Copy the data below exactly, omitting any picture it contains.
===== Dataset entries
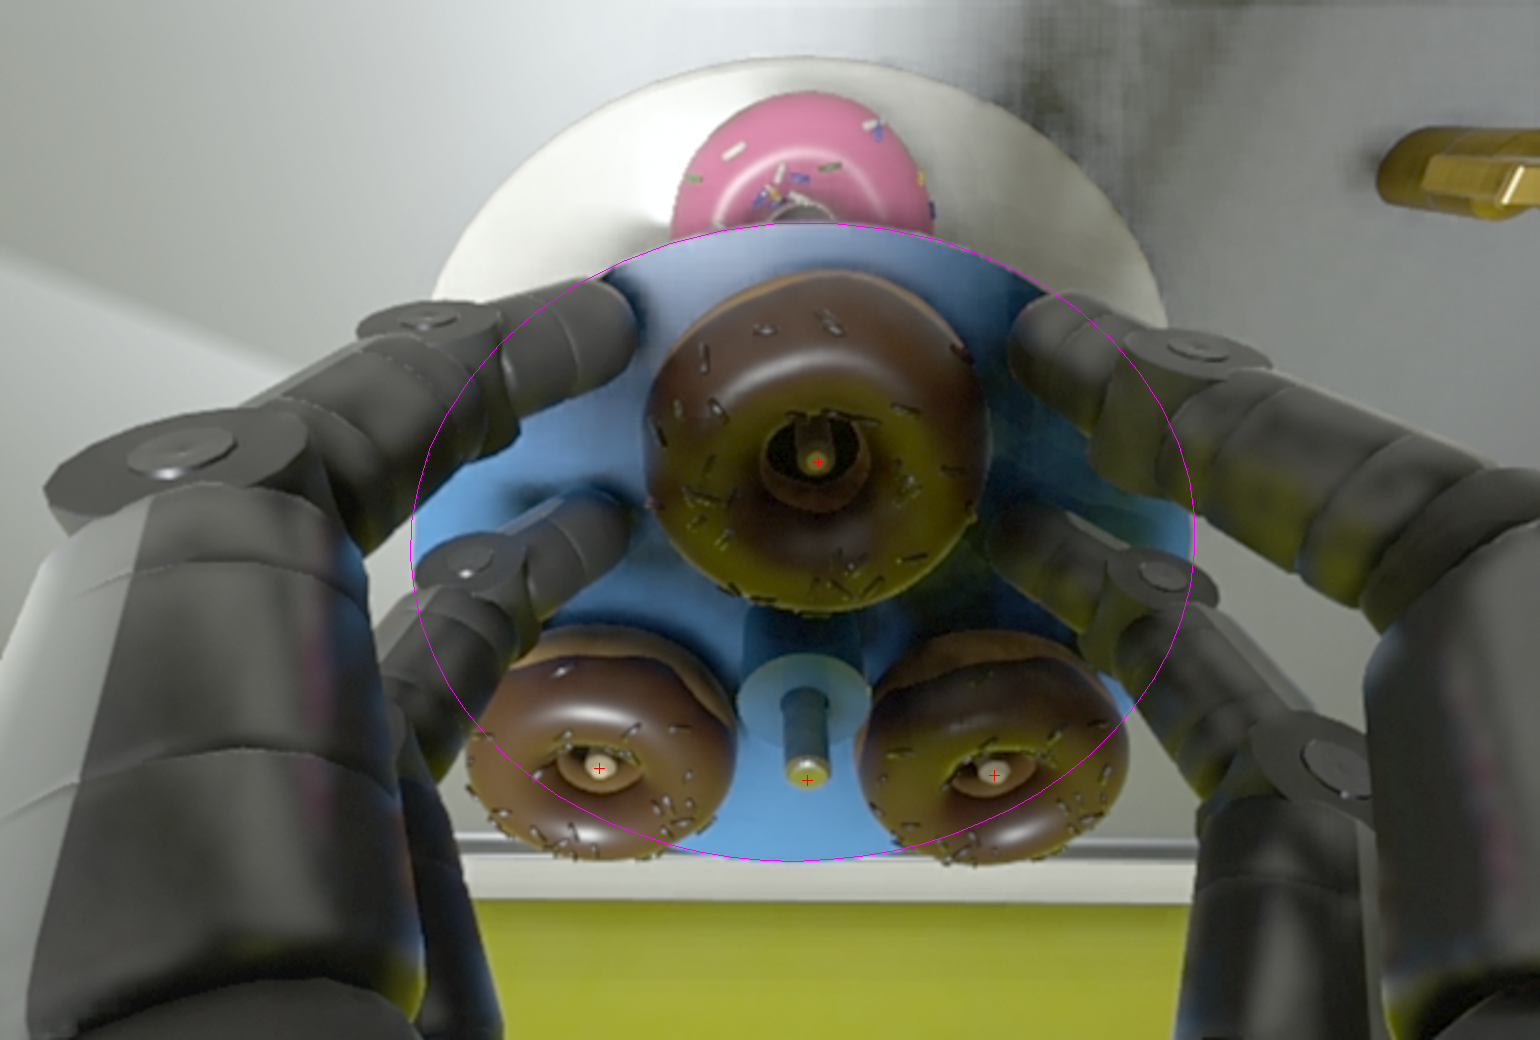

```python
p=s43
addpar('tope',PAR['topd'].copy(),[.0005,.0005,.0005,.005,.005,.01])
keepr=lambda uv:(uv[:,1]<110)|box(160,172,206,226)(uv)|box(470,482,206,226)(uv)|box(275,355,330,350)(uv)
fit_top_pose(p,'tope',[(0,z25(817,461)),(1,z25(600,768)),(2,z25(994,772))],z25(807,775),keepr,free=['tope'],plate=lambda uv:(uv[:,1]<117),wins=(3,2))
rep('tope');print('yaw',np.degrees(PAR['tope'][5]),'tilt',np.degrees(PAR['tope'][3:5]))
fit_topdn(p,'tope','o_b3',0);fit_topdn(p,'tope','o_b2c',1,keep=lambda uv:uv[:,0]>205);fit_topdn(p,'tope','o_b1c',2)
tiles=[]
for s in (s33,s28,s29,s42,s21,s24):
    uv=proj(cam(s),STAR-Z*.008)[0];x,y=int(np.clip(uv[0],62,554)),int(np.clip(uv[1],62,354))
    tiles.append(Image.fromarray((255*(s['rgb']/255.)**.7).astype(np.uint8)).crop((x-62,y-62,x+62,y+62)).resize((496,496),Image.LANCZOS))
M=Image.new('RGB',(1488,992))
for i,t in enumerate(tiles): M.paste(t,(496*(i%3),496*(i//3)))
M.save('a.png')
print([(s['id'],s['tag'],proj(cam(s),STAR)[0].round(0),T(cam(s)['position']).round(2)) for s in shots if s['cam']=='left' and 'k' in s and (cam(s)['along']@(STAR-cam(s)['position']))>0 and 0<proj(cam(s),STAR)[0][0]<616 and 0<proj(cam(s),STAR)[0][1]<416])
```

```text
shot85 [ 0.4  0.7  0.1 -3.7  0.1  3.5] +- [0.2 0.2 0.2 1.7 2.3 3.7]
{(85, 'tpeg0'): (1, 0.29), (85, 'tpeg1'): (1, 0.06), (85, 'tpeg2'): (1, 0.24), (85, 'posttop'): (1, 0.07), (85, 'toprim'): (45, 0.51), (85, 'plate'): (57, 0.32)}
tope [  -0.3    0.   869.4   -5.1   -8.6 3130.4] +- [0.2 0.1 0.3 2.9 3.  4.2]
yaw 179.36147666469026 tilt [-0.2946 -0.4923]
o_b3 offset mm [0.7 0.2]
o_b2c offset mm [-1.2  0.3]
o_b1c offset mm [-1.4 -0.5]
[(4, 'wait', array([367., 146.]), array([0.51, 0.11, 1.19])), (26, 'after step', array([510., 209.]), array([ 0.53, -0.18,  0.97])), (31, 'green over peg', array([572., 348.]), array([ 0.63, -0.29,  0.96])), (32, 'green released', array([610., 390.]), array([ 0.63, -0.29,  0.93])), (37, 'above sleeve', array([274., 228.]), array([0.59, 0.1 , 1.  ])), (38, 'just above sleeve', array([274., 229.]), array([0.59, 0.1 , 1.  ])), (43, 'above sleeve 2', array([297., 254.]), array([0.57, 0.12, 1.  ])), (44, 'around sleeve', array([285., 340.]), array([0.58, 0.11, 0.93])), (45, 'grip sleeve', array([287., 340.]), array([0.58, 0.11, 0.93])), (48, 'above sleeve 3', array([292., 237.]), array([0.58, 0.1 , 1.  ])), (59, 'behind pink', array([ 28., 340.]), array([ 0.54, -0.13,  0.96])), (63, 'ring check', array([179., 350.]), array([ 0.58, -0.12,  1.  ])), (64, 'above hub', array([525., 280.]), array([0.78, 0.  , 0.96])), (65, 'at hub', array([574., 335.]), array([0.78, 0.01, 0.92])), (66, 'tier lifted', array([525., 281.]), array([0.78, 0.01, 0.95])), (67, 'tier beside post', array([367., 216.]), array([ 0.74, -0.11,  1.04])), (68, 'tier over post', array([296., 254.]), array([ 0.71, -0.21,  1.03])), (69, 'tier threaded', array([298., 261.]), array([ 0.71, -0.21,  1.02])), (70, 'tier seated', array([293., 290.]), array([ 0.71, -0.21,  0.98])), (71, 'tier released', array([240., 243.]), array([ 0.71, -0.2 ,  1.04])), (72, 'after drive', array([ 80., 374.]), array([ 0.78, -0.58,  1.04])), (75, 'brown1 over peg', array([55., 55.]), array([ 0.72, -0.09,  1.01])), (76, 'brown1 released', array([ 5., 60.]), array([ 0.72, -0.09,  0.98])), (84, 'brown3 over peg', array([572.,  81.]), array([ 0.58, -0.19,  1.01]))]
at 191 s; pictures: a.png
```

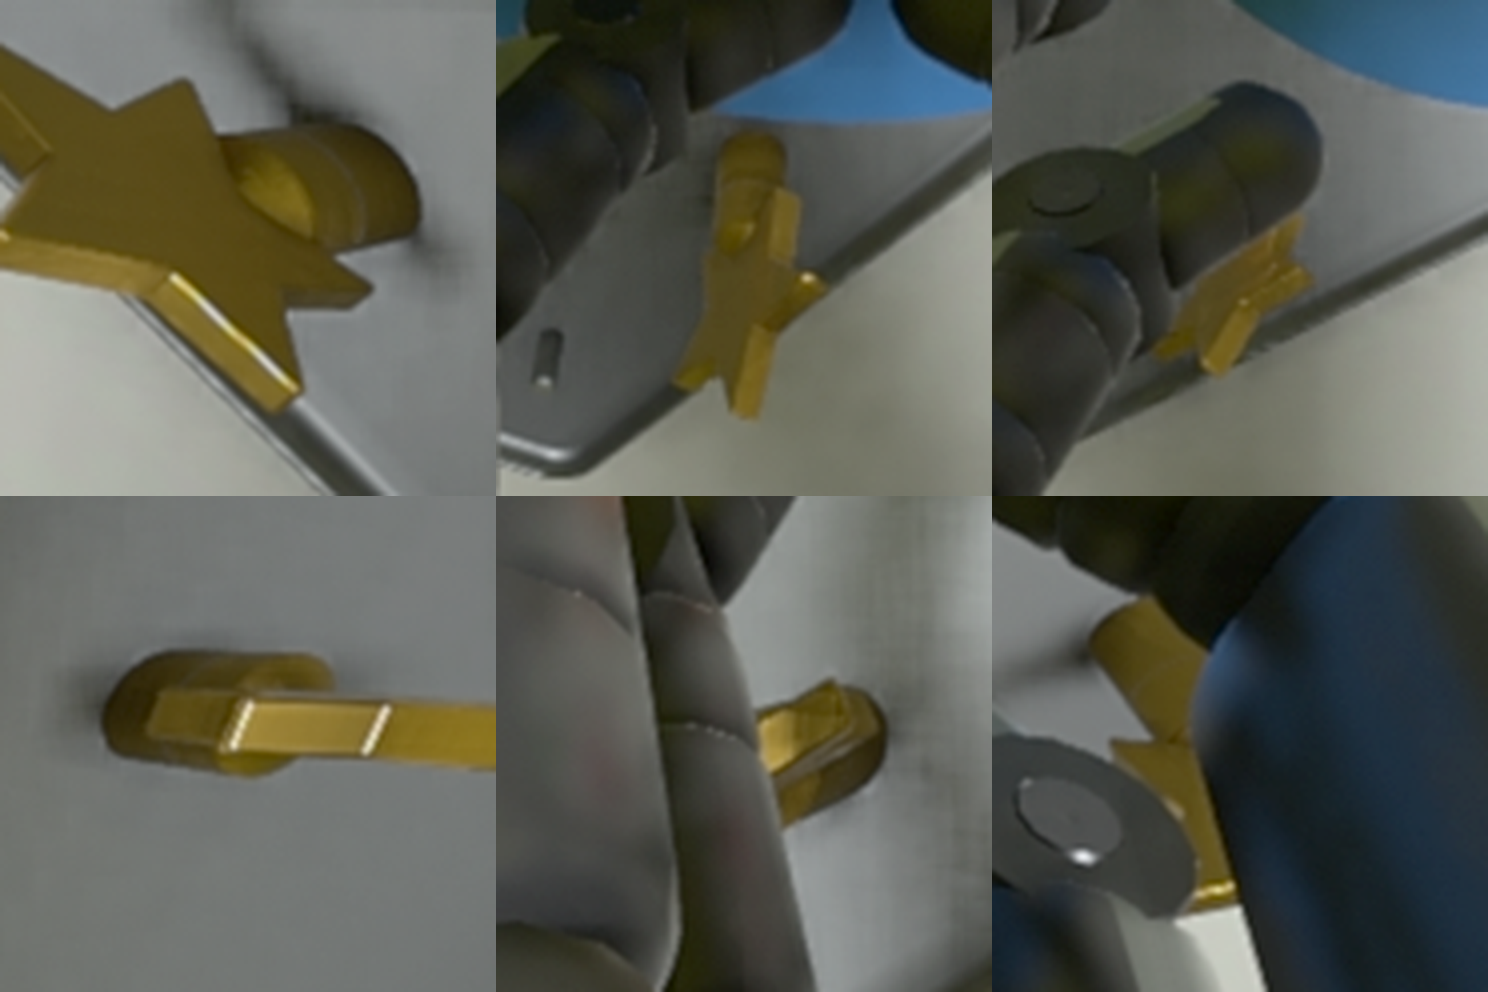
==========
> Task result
```python
p=s43
addpar('tope',PAR['topd'].copy(),[.0005,.0005,.0005,.005,.005,.01])
keepr=lambda uv:(uv[:,1]<110)|box(160,172,206,226)(uv)|box(470,482,206,226)(uv)|box(275,355,330,350)(uv)
fit_top_pose(p,'tope',[(0,z25(817,461)),(1,z25(600,768)),(2,z25(994,772))],z25(807,775),keepr,free=['tope'],plate=lambda uv:(uv[:,1]<117),wins=(3,2))
rep('tope');print('yaw',np.degrees(PAR['tope'][5]),'tilt',np.degrees(PAR['tope'][3:5]))
fit_topdn(p,'tope','o_b3',0);fit_topdn(p,'tope','o_b2c',1,keep=lambda uv:uv[:,0]>205);fit_topdn(p,'tope','o_b1c',2)
tiles=[]
for s in (s33,s28,s29,s42,s21,s24):
    uv=proj(cam(s),STAR-Z*.008)[0];x,y=int(np.clip(uv[0],62,554)),int(np.clip(uv[1],62,354))
    tiles.append(Image.fromarray((255*(s['rgb']/255.)**.7).astype(np.uint8)).crop((x-62,y-62,x+62,y+62)).resize((496,496),Image.LANCZOS))
M=Image.new('RGB',(1488,992))
for i,t in enumerate(tiles): M.paste(t,(496*(i%3),496*(i//3)))
M.save('a.png')
print([(s['id'],s['tag'],proj(cam(s),STAR)[0].round(0),T(cam(s)['position']).round(2)) for s in shots if s['cam']=='left' and 'k' in s and (cam(s)['along']@(STAR-cam(s)['position']))>0 and 0<proj(cam(s),STAR)[0][0]<616 and 0<proj(cam(s),STAR)[0][1]<416])
```

```text
shot85 [ 0.4  0.7  0.1 -3.7  0.1  3.5] +- [0.2 0.2 0.2 1.7 2.3 3.7]
{(85, 'tpeg0'): (1, 0.29), (85, 'tpeg1'): (1, 0.06), (85, 'tpeg2'): (1, 0.24), (85, 'posttop'): (1, 0.07), (85, 'toprim'): (45, 0.51), (85, 'plate'): (57, 0.32)}
tope [  -0.3    0.   869.4   -5.1   -8.6 3130.4] +- [0.2 0.1 0.3 2.9 3.  4.2]
yaw 179.36147666469026 tilt [-0.2946 -0.4923]
o_b3 offset mm [0.7 0.2]
o_b2c offset mm [-1.2  0.3]
o_b1c offset mm [-1.4 -0.5]
[(4, 'wait', array([367., 146.]), array([0.51, 0.11, 1.19])), (26, 'after step', array([510., 209.]), array([ 0.53, -0.18,  0.97])), (31, 'green over peg', array([572., 348.]), array([ 0.63, -0.29,  0.96])), (32, 'green released', array([610., 390.]), array([ 0.63, -0.29,  0.93])), (37, 'above sleeve', array([274., 228.]), array([0.59, 0.1 , 1.  ])), (38, 'just above sleeve', array([274., 229.]), array([0.59, 0.1 , 1.  ])), (43, 'above sleeve 2', array([297., 254.]), array([0.57, 0.12, 1.  ])), (44, 'around sleeve', array([285., 340.]), array([0.58, 0.11, 0.93])), (45, 'grip sleeve', array([287., 340.]), array([0.58, 0.11, 0.93])), (48, 'above sleeve 3', array([292., 237.]), array([0.58, 0.1 , 1.  ])), (59, 'behind pink', array([ 28., 340.]), array([ 0.54, -0.13,  0.96])), (63, 'ring check', array([179., 350.]), array([ 0.58, -0.12,  1.  ])), (64, 'above hub', array([525., 280.]), array([0.78, 0.  , 0.96])), (65, 'at hub', array([574., 335.]), array([0.78, 0.01, 0.92])), (66, 'tier lifted', array([525., 281.]), array([0.78, 0.01, 0.95])), (67, 'tier beside post', array([367., 216.]), array([ 0.74, -0.11,  1.04])), (68, 'tier over post', array([296., 254.]), array([ 0.71, -0.21,  1.03])), (69, 'tier threaded', array([298., 261.]), array([ 0.71, -0.21,  1.02])), (70, 'tier seated', array([293., 290.]), array([ 0.71, -0.21,  0.98])), (71, 'tier released', array([240., 243.]), array([ 0.71, -0.2 ,  1.04])), (72, 'after drive', array([ 80., 374.]), array([ 0.78, -0.58,  1.04])), (75, 'brown1 over peg', array([55., 55.]), array([ 0.72, -0.09,  1.01])), (76, 'brown1 released', array([ 5., 60.]), array([ 0.72, -0.09,  0.98])), (84, 'brown3 over peg', array([572.,  81.]), array([ 0.58, -0.19,  1.01]))]
at 191 s; pictures: a.png
```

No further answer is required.